Conditions de marché équitables

La FEA s’engage en faveur de conditions-cadres compatibles avec les normes internationales pour le secteur. Il s’agit ainsi d’éviter autant que possible les règlementations énergétiques et environnementales spécifiques à la Suisse, car les fabricants internationaux seraient sinon contraints de développer, à grands frais, des solutions sur mesure pour le marché suisse. L’association renvoie régulièrement les autorités aux solutions proposées par l’organisation faîtière européenne.

Outre la problématique des «profiteurs» dans le domaine de l’élimination des déchets, les priorités politiques actuelles portent notamment sur les questions de sécurité électrique. Les appareils qui arrivent en Suisse via des plateformes en ligne étrangères et qui ne sont pas compatibles avec le système de prises local posent notamment problème. L’utilisation combinée de prises Schuko et d’adaptateurs peut en effet présenter un risque pour la sécurité.

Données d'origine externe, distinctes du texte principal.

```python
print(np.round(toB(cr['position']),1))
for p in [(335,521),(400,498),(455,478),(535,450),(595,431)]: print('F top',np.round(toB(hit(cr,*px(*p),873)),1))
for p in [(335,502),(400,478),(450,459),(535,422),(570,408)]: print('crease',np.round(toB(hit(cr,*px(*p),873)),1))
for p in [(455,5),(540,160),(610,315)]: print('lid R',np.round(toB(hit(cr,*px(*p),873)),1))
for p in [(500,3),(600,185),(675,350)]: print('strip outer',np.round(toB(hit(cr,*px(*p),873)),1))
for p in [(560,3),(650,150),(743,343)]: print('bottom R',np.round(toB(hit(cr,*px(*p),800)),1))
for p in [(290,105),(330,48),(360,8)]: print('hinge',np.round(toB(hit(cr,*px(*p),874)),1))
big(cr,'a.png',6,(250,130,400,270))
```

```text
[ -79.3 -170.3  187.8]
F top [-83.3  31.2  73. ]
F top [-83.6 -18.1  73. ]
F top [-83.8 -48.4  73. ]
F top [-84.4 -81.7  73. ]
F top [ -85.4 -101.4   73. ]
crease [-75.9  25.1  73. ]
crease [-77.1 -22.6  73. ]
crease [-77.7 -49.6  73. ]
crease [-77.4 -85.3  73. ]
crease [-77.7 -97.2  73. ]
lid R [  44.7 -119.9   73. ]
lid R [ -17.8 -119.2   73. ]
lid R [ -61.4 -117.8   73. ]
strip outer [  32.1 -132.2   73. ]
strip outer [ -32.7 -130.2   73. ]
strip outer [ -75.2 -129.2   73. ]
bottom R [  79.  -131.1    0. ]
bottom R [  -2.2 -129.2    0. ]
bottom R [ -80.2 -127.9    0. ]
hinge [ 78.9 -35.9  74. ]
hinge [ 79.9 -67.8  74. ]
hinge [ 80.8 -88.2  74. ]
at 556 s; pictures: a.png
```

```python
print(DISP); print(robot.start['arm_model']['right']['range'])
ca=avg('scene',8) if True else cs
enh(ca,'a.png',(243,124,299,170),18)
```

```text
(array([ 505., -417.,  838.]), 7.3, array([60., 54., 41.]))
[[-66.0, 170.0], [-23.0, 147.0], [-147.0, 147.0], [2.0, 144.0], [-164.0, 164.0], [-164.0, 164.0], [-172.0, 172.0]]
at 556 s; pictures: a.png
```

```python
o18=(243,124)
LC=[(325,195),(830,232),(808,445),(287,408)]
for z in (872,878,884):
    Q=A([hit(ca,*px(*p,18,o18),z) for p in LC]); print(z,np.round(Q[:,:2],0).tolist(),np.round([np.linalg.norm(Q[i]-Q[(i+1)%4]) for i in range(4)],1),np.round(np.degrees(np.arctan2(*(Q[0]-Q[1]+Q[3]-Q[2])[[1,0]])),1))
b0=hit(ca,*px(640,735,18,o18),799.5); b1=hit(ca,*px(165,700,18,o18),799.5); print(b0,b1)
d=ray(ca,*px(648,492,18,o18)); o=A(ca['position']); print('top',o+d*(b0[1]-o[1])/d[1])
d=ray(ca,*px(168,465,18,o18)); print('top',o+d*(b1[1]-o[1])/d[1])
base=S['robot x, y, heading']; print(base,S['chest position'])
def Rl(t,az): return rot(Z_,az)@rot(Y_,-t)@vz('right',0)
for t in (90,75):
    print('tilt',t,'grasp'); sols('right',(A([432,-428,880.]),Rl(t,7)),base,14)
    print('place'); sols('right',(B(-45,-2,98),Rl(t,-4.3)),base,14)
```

Du point de vue de la FEA, le législateur est appelé à agir pour prévenir les dommages corporels et matériels. Parmi les autres défis figurent les pénuries d’approvisionnement en semi-conducteurs, l’application insuffisante des règles à l’égard des fournisseurs en ligne étrangers ainsi que la persistance des effets de parasitisme dans le domaine de la gestion des déchets. Et de lancer en guise de conclusion: «Il convient d’aborder ces questions de manière systématique afin de garantir des conditions de marché équitables et sûres.»